TOUCHING tributes have been paid to “a true gentleman” who passed away peacefully in his sleep on October 23 at the age of 93.

Crawford Gardener Ballyntine Muir, better known as Jock to his friends and family, was born in Glasgow on April 1, 1919. Tragically his mother died during childbirth and his father, a coal merchant, passed away a few months later.

Jock was placed in an orphanage and ended up in a Christian Boys’ Home in Bournemouth where he was educated and brought up.

At the age of 15 he declined to take over his late father’s business in Glasgow and joined the army, serving heroically in the Royal Corps of Signals as a dispatch rider.

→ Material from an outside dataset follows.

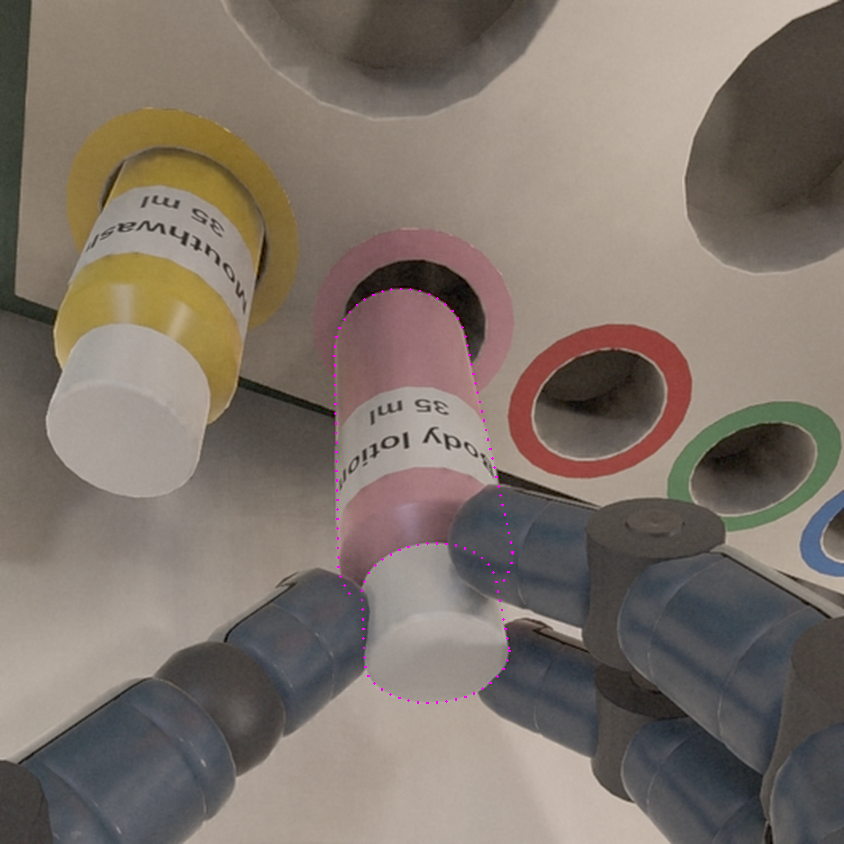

Jock was posted to India and was in Singapore at the outbreak of the Second World War when the Japanese invaded.

Jock was imprisoned in Shanghai, where prisoners of war endured harsh treatment, before being moved to The Burma Railway, known as the Death Railway.

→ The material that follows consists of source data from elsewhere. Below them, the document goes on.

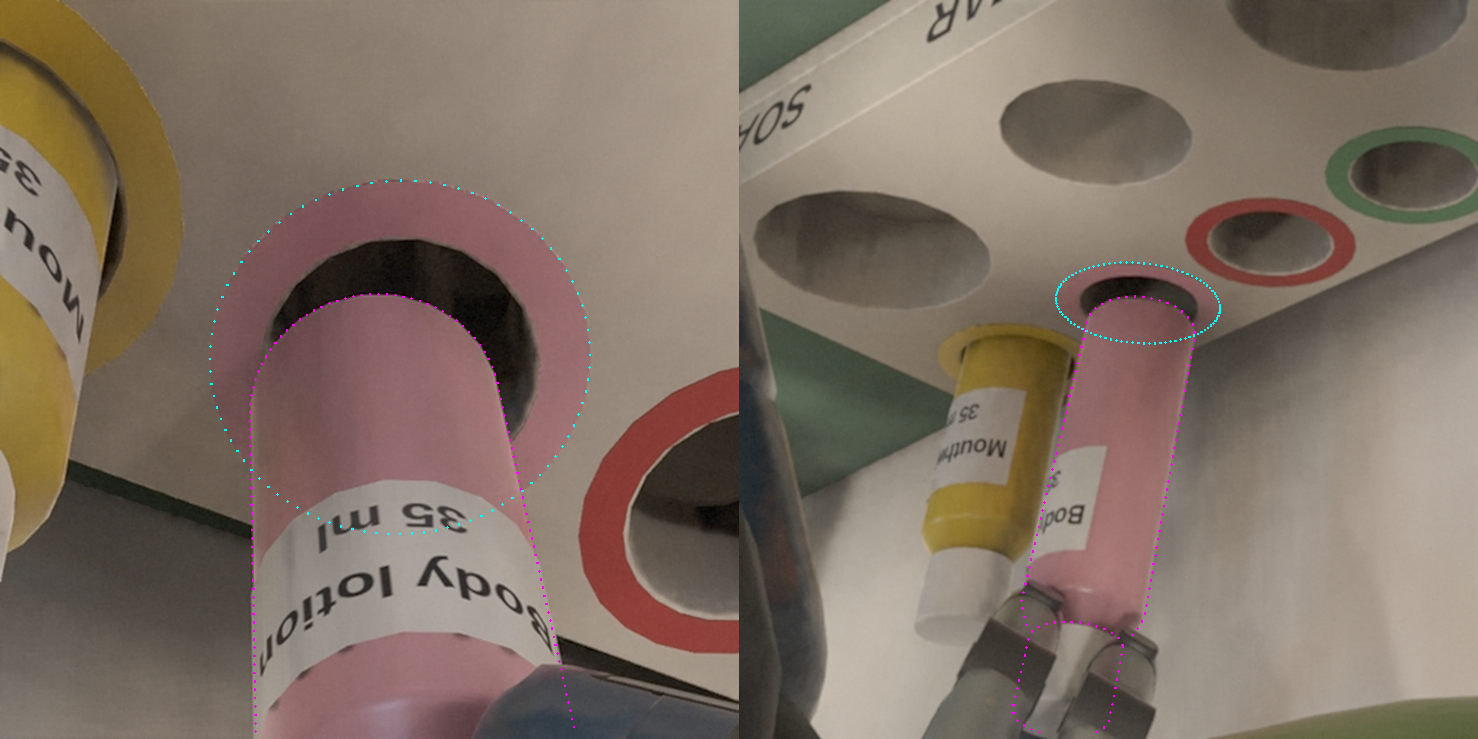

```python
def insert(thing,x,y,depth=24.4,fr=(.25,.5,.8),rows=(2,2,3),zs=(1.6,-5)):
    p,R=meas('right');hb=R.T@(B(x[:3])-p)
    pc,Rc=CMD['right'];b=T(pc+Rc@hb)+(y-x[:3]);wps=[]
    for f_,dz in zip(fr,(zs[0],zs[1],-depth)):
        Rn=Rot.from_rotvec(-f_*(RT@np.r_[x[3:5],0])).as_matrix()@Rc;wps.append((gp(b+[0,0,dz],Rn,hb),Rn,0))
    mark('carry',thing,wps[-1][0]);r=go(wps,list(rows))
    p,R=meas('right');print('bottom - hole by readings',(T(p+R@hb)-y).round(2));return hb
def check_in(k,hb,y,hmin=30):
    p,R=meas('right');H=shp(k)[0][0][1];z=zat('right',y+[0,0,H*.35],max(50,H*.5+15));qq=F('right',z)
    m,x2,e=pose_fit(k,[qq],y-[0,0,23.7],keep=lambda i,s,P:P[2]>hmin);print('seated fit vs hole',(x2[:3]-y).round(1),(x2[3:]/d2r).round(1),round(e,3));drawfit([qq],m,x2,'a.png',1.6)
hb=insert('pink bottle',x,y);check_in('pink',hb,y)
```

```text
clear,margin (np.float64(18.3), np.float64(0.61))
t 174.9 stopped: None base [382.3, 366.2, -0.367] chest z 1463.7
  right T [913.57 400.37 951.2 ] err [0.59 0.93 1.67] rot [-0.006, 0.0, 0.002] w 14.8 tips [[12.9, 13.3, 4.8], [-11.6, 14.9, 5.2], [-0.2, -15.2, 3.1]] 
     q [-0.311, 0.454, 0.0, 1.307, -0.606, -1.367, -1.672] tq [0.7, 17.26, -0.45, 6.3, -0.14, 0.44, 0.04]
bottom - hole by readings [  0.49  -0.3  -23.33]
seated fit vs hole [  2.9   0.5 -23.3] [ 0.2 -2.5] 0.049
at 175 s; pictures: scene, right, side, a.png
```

Forced labour was used in its construction and, of the 60,000 Allied prisoners who worked on the railway, 16,000 died as a direct result of the project.

Jock was placed at Hellfire Pass, a particularly difficult section of the line to build, and then on a section close to the Bridge over the River Kwai.

He returned to Singapore as the Allies forced the Japanese back and, at the end of the war, went back to India for rehabilitation and recovery, weighing less than six stone.

After being demobbed, Jock returned to live in Bournemouth and Southampton, working as a stoker on the Queen Mary liner for a few years and then on small coastal tankers.

Following many years at sea, he decided to come ashore, working first for Southern Railways and finally for the Royal Mail, retiring at the age of 65 when he moved back to Bournemouth.

Jock met Winifred Gouriet and they married in 1987. It was the first time Jock had a family of his own and he became a much-loved family figure and a great help to Win’s daughter Ann and his son-in-law Rob.

Jock and Winifred lived happily for many years at the War Memorial Homes on Castle Lane where he was a popular figure and enjoyed a good sing-song.

Rob said: “A proud Scotsman, Jock loved nothing better than to stand up and sing ‘I Belong to Glasgow’, even though he had only lived there for six months or so! He was also a true gentleman.”

A member of Kinson Conservative Club, Jock will be sadly missed by his many friends and family who thanked the staff at Pinehurst rest home in Boscombe where he spent the last year of his life.

Jock’s funeral service took place at Bournemouth Crematorium on November 9.